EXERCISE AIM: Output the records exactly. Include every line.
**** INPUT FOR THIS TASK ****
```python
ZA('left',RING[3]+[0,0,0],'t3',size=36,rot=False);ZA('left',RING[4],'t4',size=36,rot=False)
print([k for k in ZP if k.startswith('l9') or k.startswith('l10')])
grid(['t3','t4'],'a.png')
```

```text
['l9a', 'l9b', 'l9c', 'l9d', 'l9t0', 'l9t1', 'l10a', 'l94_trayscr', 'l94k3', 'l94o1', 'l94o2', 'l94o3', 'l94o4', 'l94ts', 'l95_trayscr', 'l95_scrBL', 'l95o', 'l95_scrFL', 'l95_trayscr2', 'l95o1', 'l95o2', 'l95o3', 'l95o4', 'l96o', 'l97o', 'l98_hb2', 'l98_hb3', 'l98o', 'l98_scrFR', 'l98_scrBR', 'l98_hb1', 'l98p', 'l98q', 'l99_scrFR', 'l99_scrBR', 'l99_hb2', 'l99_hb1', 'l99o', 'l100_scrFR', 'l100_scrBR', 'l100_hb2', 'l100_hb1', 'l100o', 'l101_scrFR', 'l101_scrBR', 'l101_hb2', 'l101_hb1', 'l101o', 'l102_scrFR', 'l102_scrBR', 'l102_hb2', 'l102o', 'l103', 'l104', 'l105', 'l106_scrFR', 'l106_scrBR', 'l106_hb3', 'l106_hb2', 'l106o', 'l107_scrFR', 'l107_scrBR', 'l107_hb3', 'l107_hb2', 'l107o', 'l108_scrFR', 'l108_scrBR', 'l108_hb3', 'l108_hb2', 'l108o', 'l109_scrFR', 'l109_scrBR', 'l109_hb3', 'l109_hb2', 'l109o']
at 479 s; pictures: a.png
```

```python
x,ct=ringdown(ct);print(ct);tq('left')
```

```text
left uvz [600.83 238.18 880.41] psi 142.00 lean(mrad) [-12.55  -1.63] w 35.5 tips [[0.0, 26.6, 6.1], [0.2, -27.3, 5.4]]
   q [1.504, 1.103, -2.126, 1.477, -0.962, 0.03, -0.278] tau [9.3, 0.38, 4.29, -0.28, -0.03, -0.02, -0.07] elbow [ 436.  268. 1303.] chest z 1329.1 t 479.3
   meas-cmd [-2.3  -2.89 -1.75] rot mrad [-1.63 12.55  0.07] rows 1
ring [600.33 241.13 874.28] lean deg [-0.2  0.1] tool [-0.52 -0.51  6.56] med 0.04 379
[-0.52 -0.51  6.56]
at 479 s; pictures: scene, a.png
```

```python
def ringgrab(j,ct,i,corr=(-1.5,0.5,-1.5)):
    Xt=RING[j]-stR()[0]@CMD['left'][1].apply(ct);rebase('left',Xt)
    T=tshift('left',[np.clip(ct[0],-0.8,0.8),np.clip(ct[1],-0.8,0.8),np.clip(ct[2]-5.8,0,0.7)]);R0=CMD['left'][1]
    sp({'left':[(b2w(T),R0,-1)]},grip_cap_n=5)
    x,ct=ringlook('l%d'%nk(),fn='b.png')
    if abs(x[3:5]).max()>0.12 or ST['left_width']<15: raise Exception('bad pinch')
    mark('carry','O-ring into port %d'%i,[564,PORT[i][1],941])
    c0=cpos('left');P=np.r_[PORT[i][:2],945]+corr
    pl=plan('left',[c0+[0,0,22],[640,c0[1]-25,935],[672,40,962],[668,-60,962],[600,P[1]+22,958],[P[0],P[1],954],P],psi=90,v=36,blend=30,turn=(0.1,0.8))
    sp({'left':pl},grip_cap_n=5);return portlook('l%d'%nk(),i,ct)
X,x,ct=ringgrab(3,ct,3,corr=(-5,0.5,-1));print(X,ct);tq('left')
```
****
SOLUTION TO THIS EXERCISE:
```python
ZA('left',RING[3]+[0,0,0],'t3',size=36,rot=False);ZA('left',RING[4],'t4',size=36,rot=False)
print([k for k in ZP if k.startswith('l9') or k.startswith('l10')])
grid(['t3','t4'],'a.png')
```

```text
['l9a', 'l9b', 'l9c', 'l9d', 'l9t0', 'l9t1', 'l10a', 'l94_trayscr', 'l94k3', 'l94o1', 'l94o2', 'l94o3', 'l94o4', 'l94ts', 'l95_trayscr', 'l95_scrBL', 'l95o', 'l95_scrFL', 'l95_trayscr2', 'l95o1', 'l95o2', 'l95o3', 'l95o4', 'l96o', 'l97o', 'l98_hb2', 'l98_hb3', 'l98o', 'l98_scrFR', 'l98_scrBR', 'l98_hb1', 'l98p', 'l98q', 'l99_scrFR', 'l99_scrBR', 'l99_hb2', 'l99_hb1', 'l99o', 'l100_scrFR', 'l100_scrBR', 'l100_hb2', 'l100_hb1', 'l100o', 'l101_scrFR', 'l101_scrBR', 'l101_hb2', 'l101_hb1', 'l101o', 'l102_scrFR', 'l102_scrBR', 'l102_hb2', 'l102o', 'l103', 'l104', 'l105', 'l106_scrFR', 'l106_scrBR', 'l106_hb3', 'l106_hb2', 'l106o', 'l107_scrFR', 'l107_scrBR', 'l107_hb3', 'l107_hb2', 'l107o', 'l108_scrFR', 'l108_scrBR', 'l108_hb3', 'l108_hb2', 'l108o', 'l109_scrFR', 'l109_scrBR', 'l109_hb3', 'l109_hb2', 'l109o']
at 479 s; pictures: a.png
```

```python
x,ct=ringdown(ct);print(ct);tq('left')
```

```text
left uvz [600.83 238.18 880.41] psi 142.00 lean(mrad) [-12.55  -1.63] w 35.5 tips [[0.0, 26.6, 6.1], [0.2, -27.3, 5.4]]
   q [1.504, 1.103, -2.126, 1.477, -0.962, 0.03, -0.278] tau [9.3, 0.38, 4.29, -0.28, -0.03, -0.02, -0.07] elbow [ 436.  268. 1303.] chest z 1329.1 t 479.3
   meas-cmd [-2.3  -2.89 -1.75] rot mrad [-1.63 12.55  0.07] rows 1
ring [600.33 241.13 874.28] lean deg [-0.2  0.1] tool [-0.52 -0.51  6.56] med 0.04 379
[-0.52 -0.51  6.56]
at 479 s; pictures: scene, a.png
```

```python
def ringgrab(j,ct,i,corr=(-1.5,0.5,-1.5)):
    Xt=RING[j]-stR()[0]@CMD['left'][1].apply(ct);rebase('left',Xt)
    T=tshift('left',[np.clip(ct[0],-0.8,0.8),np.clip(ct[1],-0.8,0.8),np.clip(ct[2]-5.8,0,0.7)]);R0=CMD['left'][1]
    sp({'left':[(b2w(T),R0,-1)]},grip_cap_n=5)
    x,ct=ringlook('l%d'%nk(),fn='b.png')
    if abs(x[3:5]).max()>0.12 or ST['left_width']<15: raise Exception('bad pinch')
    mark('carry','O-ring into port %d'%i,[564,PORT[i][1],941])
    c0=cpos('left');P=np.r_[PORT[i][:2],945]+corr
    pl=plan('left',[c0+[0,0,22],[640,c0[1]-25,935],[672,40,962],[668,-60,962],[600,P[1]+22,958],[P[0],P[1],954],P],psi=90,v=36,blend=30,turn=(0.1,0.8))
    sp({'left':pl},grip_cap_n=5);return portlook('l%d'%nk(),i,ct)
X,x,ct=ringgrab(3,ct,3,corr=(-5,0.5,-1));print(X,ct);tq('left')
```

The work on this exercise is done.